Yes. Geneva, Genève, Gare de Genève and Cornavin all refer to the same station, Genève-Cornavin, in the city centre. The platform signs read "Genève".

What is the train station at Geneva Airport called?

Genève-Aéroport, in English Geneva Airport, with the airport code GVA. It is a full SBB station built into the level below the arrivals hall, not a small shuttle stop, and many Swiss long-distance services start or end there.

How do I get from Geneva Airport to the city centre by train?

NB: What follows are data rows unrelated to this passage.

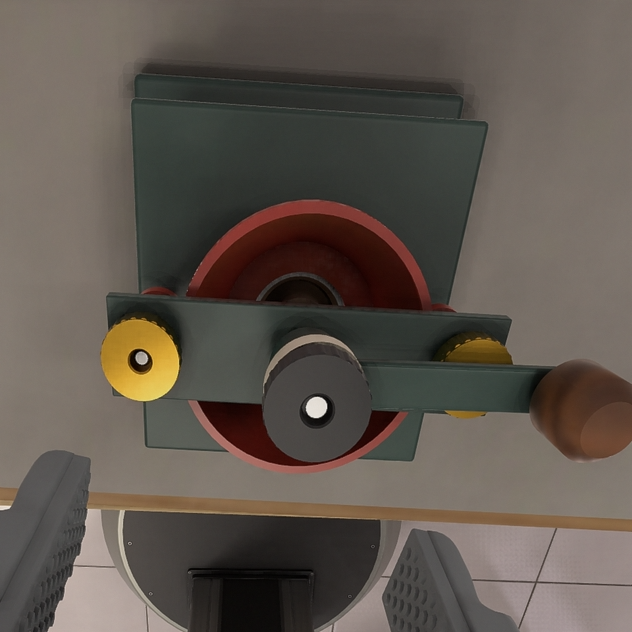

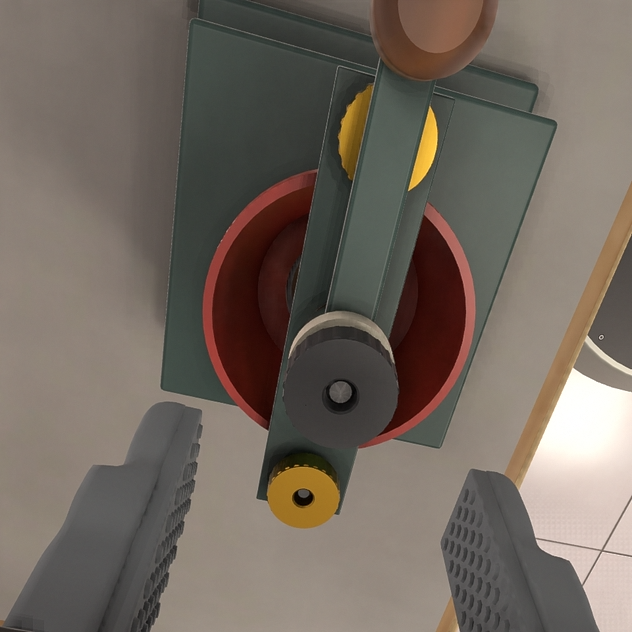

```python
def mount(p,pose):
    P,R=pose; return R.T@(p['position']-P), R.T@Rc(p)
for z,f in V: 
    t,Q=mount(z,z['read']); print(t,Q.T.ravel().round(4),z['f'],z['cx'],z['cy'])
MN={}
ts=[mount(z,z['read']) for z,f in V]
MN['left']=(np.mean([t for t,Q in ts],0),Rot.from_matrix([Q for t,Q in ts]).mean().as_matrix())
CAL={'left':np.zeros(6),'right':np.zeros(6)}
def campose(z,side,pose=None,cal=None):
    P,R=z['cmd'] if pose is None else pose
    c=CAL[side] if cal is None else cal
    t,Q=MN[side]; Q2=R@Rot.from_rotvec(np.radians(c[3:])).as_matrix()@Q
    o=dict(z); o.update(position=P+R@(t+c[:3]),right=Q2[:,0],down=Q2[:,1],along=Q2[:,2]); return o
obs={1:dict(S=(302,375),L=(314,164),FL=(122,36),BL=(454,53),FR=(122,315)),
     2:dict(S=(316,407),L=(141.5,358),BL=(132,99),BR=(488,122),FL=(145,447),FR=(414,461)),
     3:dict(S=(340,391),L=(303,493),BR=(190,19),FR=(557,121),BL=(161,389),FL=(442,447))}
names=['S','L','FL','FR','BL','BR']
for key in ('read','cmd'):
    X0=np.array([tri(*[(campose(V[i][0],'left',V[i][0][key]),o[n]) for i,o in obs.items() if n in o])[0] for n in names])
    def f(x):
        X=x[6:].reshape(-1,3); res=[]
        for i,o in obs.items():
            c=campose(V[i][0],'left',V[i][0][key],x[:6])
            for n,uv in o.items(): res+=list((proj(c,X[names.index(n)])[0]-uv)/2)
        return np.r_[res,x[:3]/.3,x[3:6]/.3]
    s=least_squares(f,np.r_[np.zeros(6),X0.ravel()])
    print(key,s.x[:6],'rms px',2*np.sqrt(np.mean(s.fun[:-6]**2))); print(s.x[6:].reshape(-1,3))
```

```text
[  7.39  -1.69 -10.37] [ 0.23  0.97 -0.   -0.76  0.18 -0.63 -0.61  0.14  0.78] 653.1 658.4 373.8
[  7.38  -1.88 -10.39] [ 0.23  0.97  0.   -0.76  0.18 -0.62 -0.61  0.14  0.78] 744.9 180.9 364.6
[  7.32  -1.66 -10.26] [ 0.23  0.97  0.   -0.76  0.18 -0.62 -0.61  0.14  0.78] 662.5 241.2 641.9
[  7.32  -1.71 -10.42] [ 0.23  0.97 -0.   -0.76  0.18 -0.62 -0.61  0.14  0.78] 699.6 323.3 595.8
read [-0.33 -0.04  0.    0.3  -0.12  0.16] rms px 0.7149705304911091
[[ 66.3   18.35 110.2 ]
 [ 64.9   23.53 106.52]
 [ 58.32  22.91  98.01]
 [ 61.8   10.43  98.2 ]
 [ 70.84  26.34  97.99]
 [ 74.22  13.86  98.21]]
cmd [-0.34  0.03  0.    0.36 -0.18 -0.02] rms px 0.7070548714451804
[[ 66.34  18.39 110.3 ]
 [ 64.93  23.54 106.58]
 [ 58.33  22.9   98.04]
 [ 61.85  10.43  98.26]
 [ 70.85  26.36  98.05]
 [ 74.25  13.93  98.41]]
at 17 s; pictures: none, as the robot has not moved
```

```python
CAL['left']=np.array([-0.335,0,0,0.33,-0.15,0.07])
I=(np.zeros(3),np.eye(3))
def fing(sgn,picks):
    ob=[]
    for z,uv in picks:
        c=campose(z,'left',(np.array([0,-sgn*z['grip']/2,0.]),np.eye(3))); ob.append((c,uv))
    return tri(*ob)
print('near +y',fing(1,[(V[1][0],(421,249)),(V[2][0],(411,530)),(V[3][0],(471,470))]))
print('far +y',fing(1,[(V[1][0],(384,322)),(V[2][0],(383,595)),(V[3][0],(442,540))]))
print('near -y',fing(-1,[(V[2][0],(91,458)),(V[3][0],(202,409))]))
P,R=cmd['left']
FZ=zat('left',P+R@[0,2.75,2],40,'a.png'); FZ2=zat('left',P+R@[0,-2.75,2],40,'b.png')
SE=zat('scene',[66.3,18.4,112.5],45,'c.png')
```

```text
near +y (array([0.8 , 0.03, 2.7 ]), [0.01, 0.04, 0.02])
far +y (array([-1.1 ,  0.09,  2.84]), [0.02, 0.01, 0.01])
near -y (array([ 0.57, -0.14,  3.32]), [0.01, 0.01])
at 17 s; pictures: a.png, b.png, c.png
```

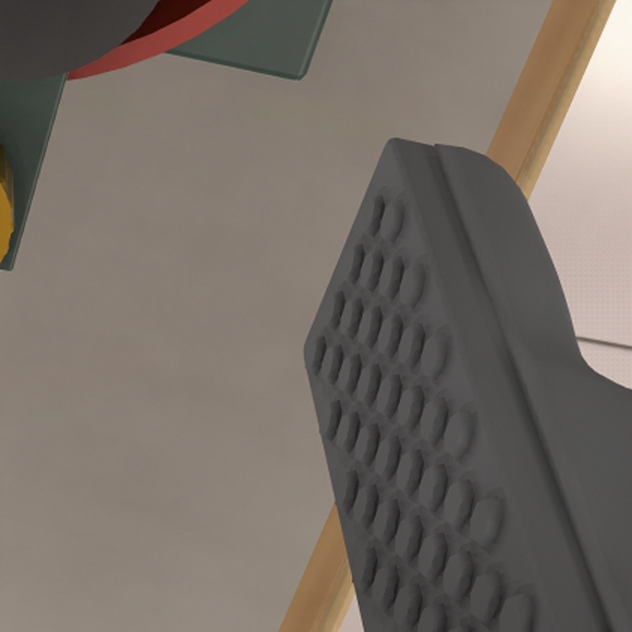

Take the SBB train from Genève-Aéroport down in the station below the terminal to Geneva (Cornavin). The journey is around six to seven minutes, with several trains per hour, and the fare is a cheap single on the local Unireso zone 10 ticket. Check the free arrivals transit ticket on arrival; it usually covers this trip and onward TPG trams and buses for its printed validity.

Which Geneva station do TGV Lyria trains from Paris use?

Geneva (Cornavin). TGV Lyria services to and from Paris and Marseille use platforms 6 and 7 at Cornavin, behind a Schengen passage. Allow extra time to walk down the slope and through the long passageway. Until late 2024 these were platforms 7 and 8.

Do I need a seat reservation on TGV Lyria with an Interrail or Eurail pass?

Yes. TGV Lyria between Paris or Marseille and Geneva requires a paid pass-holder seat reservation with a limited quota per train. Swiss IC, IR, RegioExpress and Léman Express services around Geneva are walk-on with a valid pass and need no separate reservation.

Is there left luggage at Cornavin?

Yes. Cornavin has both coin-operated lockers and a staffed consignment desk. Short-stay lockers start from around CHF 5. Choose the staffed desk for overnight or oversized bags, and check current prices and opening hours on the SBB station page before you arrive.